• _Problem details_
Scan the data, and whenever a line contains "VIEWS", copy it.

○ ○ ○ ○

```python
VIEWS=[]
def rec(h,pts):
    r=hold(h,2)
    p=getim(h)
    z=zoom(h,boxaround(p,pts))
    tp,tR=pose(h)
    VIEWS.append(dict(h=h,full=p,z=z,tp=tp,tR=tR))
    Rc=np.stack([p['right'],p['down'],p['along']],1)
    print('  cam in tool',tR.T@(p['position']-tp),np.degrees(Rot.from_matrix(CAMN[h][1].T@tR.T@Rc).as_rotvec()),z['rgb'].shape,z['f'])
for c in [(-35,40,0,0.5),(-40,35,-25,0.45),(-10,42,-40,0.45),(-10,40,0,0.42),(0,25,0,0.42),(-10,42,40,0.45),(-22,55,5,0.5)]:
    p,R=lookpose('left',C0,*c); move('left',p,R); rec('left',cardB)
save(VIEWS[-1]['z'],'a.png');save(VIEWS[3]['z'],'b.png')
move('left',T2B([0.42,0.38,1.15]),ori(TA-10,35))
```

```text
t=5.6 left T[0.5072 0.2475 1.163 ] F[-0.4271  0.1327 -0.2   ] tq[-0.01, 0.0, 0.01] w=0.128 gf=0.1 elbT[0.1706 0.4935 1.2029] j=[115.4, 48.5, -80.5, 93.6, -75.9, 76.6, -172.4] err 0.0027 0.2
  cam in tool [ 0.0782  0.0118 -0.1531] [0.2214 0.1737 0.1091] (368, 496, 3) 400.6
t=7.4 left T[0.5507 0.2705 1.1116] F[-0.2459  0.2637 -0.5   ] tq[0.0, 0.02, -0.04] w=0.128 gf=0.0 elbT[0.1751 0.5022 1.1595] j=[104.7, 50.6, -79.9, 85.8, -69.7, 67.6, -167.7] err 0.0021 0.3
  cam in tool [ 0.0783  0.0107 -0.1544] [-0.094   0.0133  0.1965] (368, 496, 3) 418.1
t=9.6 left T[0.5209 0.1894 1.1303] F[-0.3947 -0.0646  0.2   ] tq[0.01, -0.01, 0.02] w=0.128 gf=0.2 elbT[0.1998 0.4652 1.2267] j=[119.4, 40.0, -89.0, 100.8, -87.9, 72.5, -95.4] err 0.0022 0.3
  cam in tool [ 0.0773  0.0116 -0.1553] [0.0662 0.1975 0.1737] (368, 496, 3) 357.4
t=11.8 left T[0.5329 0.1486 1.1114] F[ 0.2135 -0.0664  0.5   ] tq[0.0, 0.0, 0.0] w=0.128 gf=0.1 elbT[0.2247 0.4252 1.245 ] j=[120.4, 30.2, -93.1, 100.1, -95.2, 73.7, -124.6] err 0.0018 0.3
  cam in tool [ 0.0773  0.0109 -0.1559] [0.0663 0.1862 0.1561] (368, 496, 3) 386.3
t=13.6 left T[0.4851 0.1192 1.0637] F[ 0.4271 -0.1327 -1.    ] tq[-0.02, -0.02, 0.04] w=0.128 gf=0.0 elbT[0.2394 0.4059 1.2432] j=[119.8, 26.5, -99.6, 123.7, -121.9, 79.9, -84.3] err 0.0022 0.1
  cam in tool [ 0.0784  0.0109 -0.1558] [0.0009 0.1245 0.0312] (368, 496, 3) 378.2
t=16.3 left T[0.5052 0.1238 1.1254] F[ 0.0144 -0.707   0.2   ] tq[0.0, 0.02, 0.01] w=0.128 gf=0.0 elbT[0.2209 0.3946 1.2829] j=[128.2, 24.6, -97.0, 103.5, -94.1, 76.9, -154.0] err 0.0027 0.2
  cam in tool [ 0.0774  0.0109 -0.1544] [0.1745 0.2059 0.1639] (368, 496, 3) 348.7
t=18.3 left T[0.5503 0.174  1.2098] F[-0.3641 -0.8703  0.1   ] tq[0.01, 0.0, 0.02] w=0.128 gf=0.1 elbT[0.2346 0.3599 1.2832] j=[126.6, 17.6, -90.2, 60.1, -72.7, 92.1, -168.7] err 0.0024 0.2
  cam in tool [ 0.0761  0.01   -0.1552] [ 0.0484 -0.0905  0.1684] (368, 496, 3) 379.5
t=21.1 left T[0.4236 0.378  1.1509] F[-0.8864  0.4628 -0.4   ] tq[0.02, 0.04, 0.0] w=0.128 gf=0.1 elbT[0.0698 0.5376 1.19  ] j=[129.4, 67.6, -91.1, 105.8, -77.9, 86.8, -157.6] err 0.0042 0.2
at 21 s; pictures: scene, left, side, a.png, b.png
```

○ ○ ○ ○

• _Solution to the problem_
VIEWS=[]
    VIEWS.append(dict(h=h,full=p,z=z,tp=tp,tR=tR))
save(VIEWS[-1]['z'],'a.png');save(VIEWS[3]['z'],'b.png')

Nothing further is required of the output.